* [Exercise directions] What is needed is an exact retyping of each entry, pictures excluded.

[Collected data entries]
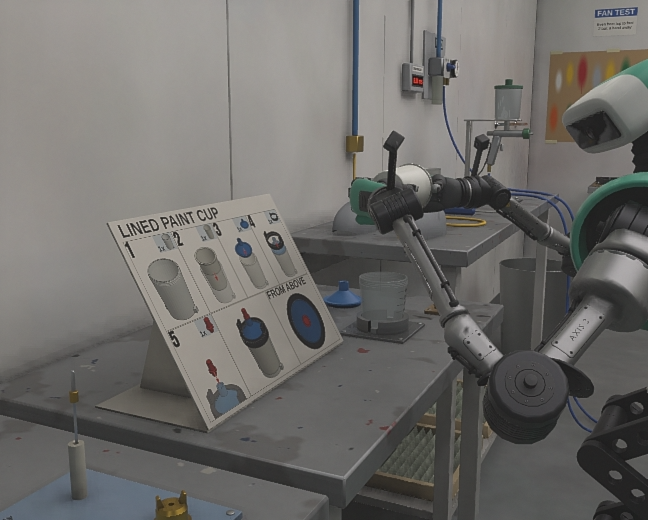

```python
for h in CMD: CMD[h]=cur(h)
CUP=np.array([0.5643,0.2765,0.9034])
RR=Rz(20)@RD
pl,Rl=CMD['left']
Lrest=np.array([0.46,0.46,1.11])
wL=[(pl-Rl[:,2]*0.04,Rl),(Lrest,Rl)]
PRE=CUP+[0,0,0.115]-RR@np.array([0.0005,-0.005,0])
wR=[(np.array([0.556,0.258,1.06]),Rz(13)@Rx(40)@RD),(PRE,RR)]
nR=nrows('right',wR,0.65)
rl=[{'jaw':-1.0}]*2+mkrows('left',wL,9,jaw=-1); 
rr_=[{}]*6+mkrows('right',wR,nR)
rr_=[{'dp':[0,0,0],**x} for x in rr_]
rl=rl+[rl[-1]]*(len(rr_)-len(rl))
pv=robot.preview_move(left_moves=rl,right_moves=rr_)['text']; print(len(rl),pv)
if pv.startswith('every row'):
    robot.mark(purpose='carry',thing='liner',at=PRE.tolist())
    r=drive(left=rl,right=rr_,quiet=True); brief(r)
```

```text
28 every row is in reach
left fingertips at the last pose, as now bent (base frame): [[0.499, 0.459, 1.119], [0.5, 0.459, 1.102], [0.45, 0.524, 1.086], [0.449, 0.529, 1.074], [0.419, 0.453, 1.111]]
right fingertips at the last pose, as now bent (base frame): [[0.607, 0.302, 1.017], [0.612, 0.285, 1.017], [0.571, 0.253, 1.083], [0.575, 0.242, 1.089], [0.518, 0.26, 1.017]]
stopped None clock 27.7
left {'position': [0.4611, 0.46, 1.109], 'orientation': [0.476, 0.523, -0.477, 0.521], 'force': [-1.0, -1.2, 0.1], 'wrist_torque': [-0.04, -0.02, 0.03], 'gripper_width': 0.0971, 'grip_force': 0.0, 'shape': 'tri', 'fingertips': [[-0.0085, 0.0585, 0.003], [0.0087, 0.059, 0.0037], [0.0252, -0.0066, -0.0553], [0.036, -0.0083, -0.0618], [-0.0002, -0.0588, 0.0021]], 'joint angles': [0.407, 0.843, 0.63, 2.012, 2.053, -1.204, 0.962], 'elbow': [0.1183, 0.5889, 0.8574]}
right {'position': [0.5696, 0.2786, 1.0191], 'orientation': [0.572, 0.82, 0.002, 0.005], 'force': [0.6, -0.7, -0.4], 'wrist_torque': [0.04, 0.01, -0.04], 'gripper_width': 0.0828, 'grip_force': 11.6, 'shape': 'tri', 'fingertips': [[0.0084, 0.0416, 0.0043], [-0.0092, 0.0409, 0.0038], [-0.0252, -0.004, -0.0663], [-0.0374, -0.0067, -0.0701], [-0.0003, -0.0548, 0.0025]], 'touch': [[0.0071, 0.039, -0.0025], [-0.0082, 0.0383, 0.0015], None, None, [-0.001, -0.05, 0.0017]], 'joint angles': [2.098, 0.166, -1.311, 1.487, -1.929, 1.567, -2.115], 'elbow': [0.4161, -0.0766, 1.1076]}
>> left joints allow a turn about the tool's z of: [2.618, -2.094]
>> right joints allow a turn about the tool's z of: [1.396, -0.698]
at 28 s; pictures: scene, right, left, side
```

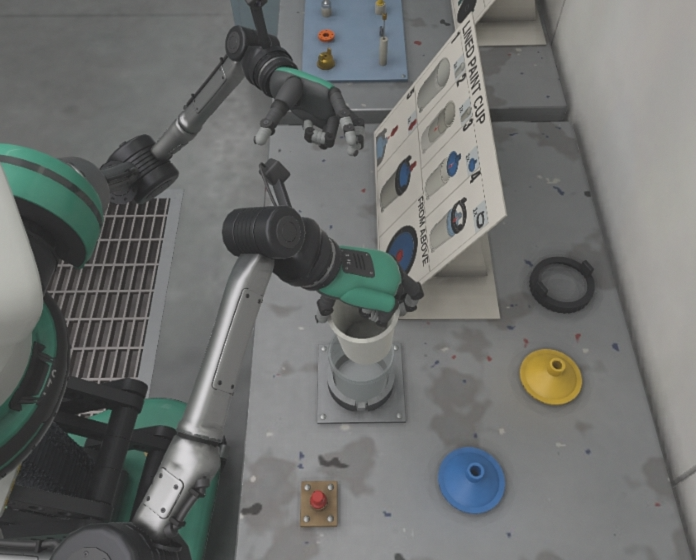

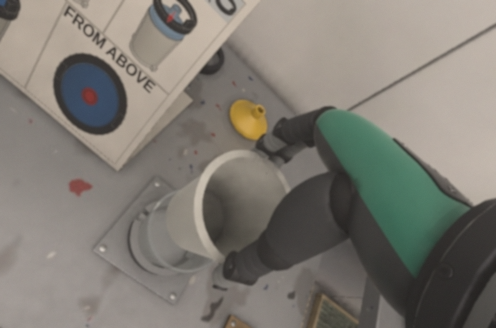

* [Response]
```python
for h in CMD: CMD[h]=cur(h)
CUP=np.array([0.5643,0.2765,0.9034])
RR=Rz(20)@RD
pl,Rl=CMD['left']
Lrest=np.array([0.46,0.46,1.11])
wL=[(pl-Rl[:,2]*0.04,Rl),(Lrest,Rl)]
PRE=CUP+[0,0,0.115]-RR@np.array([0.0005,-0.005,0])
wR=[(np.array([0.556,0.258,1.06]),Rz(13)@Rx(40)@RD),(PRE,RR)]
nR=nrows('right',wR,0.65)
rl=[{'jaw':-1.0}]*2+mkrows('left',wL,9,jaw=-1); 
rr_=[{}]*6+mkrows('right',wR,nR)
rr_=[{'dp':[0,0,0],**x} for x in rr_]
rl=rl+[rl[-1]]*(len(rr_)-len(rl))
pv=robot.preview_move(left_moves=rl,right_moves=rr_)['text']; print(len(rl),pv)
if pv.startswith('every row'):
    robot.mark(purpose='carry',thing='liner',at=PRE.tolist())
    r=drive(left=rl,right=rr_,quiet=True); brief(r)
```

```text
28 every row is in reach
left fingertips at the last pose, as now bent (base frame): [[0.499, 0.459, 1.119], [0.5, 0.459, 1.102], [0.45, 0.524, 1.086], [0.449, 0.529, 1.074], [0.419, 0.453, 1.111]]
right fingertips at the last pose, as now bent (base frame): [[0.607, 0.302, 1.017], [0.612, 0.285, 1.017], [0.571, 0.253, 1.083], [0.575, 0.242, 1.089], [0.518, 0.26, 1.017]]
stopped None clock 27.7
left {'position': [0.4611, 0.46, 1.109], 'orientation': [0.476, 0.523, -0.477, 0.521], 'force': [-1.0, -1.2, 0.1], 'wrist_torque': [-0.04, -0.02, 0.03], 'gripper_width': 0.0971, 'grip_force': 0.0, 'shape': 'tri', 'fingertips': [[-0.0085, 0.0585, 0.003], [0.0087, 0.059, 0.0037], [0.0252, -0.0066, -0.0553], [0.036, -0.0083, -0.0618], [-0.0002, -0.0588, 0.0021]], 'joint angles': [0.407, 0.843, 0.63, 2.012, 2.053, -1.204, 0.962], 'elbow': [0.1183, 0.5889, 0.8574]}
right {'position': [0.5696, 0.2786, 1.0191], 'orientation': [0.572, 0.82, 0.002, 0.005], 'force': [0.6, -0.7, -0.4], 'wrist_torque': [0.04, 0.01, -0.04], 'gripper_width': 0.0828, 'grip_force': 11.6, 'shape': 'tri', 'fingertips': [[0.0084, 0.0416, 0.0043], [-0.0092, 0.0409, 0.0038], [-0.0252, -0.004, -0.0663], [-0.0374, -0.0067, -0.0701], [-0.0003, -0.0548, 0.0025]], 'touch': [[0.0071, 0.039, -0.0025], [-0.0082, 0.0383, 0.0015], None, None, [-0.001, -0.05, 0.0017]], 'joint angles': [2.098, 0.166, -1.311, 1.487, -1.929, 1.567, -2.115], 'elbow': [0.4161, -0.0766, 1.1076]}
>> left joints allow a turn about the tool's z of: [2.618, -2.094]
>> right joints allow a turn about the tool's z of: [1.396, -0.698]
at 28 s; pictures: scene, right, left, side
```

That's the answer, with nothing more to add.